Continued in Part 2.
“So now we know how to compute gross margin – we watch transactions that execute at offer and average their prices over some period of time. That’s the average selling price. Simultaneously, we observe transactions that execute at bid, and average those prices. That’s the selling price. Subtract selling price from buying price, and that’s gross margin.”
What is the difference between a transaction executing at offer and a transaction that executes at bid, and how can the average prices be different? If an offer is in the book and a bid enters, resulting in a transaction, how could the selling and buying prices be different? I am thinking that you mean is that when a transaction takes place, it is executing at “bid” if what triggered the transaction was a bid for an offer already in the book. If this is the case, this transaction would be counted towards the average buying price, but the actual data point collected would be whatever the bid (max buying price) was, and not the transaction price (the price already in the book)? Hope this makes sense, I am obviously new to trading. Thanks!

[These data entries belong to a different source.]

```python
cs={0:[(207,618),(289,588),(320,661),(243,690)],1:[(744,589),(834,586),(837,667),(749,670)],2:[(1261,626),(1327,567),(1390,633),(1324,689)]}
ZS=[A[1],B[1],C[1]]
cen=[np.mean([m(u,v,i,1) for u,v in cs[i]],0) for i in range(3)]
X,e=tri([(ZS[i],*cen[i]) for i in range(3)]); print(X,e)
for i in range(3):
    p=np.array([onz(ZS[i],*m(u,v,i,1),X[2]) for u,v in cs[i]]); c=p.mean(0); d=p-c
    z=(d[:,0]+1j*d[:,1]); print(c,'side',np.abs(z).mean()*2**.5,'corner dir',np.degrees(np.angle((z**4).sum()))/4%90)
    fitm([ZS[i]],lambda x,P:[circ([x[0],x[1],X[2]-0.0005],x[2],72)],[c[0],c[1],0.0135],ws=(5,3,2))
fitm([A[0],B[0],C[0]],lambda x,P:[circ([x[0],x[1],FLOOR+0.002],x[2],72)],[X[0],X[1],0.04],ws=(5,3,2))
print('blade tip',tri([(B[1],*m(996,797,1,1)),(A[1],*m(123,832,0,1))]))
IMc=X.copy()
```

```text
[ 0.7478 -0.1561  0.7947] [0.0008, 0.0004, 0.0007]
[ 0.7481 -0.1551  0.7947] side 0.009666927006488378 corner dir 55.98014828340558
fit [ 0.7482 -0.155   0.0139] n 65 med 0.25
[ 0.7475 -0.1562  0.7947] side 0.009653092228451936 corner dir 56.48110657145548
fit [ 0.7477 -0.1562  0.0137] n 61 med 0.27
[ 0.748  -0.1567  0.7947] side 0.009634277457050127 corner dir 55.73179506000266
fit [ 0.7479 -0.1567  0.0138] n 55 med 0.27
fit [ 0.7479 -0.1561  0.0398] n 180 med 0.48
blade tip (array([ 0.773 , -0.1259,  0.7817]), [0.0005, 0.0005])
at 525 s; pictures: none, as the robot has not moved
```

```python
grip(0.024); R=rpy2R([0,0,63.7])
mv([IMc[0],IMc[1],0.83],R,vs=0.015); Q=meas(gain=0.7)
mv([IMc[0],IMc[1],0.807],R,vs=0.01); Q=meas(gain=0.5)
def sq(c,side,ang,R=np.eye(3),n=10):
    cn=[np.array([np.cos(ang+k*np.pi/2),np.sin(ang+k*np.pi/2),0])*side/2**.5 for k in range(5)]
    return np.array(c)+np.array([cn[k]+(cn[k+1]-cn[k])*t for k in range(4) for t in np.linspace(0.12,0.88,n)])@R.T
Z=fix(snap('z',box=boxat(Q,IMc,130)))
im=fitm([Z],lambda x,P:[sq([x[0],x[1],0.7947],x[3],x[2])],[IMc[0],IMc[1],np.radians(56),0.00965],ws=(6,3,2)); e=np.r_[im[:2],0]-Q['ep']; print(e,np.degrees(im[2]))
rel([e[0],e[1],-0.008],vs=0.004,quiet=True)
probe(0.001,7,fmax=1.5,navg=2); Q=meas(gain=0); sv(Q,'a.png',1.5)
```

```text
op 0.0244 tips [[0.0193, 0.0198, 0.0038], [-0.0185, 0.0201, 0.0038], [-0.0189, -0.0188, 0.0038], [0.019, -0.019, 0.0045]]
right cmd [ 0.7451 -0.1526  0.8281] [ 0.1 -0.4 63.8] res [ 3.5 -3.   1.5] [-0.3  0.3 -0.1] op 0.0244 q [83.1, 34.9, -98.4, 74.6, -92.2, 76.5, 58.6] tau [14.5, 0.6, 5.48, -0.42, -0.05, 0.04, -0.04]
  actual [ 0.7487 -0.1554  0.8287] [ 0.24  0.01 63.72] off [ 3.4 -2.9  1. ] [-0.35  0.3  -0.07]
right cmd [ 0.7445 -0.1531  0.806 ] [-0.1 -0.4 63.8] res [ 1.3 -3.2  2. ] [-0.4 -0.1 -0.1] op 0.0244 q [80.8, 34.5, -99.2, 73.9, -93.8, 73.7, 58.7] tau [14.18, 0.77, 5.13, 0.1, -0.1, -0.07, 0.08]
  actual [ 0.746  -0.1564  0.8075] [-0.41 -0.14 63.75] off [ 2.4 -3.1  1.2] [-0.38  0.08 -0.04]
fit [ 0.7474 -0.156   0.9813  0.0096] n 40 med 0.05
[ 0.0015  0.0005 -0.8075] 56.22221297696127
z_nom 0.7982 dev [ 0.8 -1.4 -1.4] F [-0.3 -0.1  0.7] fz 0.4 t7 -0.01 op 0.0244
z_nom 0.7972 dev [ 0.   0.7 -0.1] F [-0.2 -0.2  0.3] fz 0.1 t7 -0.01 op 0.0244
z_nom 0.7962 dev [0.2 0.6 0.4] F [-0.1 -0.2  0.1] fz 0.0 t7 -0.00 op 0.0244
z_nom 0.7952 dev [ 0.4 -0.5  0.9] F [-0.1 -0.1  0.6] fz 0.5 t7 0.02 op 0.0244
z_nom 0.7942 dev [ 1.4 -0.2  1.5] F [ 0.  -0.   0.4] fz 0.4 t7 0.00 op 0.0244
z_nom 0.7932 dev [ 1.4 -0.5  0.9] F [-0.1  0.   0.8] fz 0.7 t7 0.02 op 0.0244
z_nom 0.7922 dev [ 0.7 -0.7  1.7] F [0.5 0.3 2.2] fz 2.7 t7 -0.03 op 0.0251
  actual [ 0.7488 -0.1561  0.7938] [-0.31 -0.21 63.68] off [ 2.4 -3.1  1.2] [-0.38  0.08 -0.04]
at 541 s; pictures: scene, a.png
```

Will, sorry I didn’t get back to you sooner. In general, in any transaction, there are two sides. The “liquidity supplying” side, which was already in the order book, and the “liquidity consuming” side which is the incoming order that triggers the transaction. When a transaction executes “at bid” it means the liquidity supplying transaction was a bid. This is the same as saying the customer was a seller and the market maker a buyer.
With that said, I hope it makes sense how transactions at bid and transactions at offer will not be at the same price. They’ll be at least one tick separate at any given time.
Another typo?
” we watch transactions that execute at offer and average their prices over some period of time. That’s the average selling price. Simultaneously, we observe transactions that execute at bid, and average those prices. That’s the selling price. Subtract selling price from buying price, and that’s gross margin.”
Both can’t be selling prices prices…. =)
Man, I’m being sloppy here. Fixed it.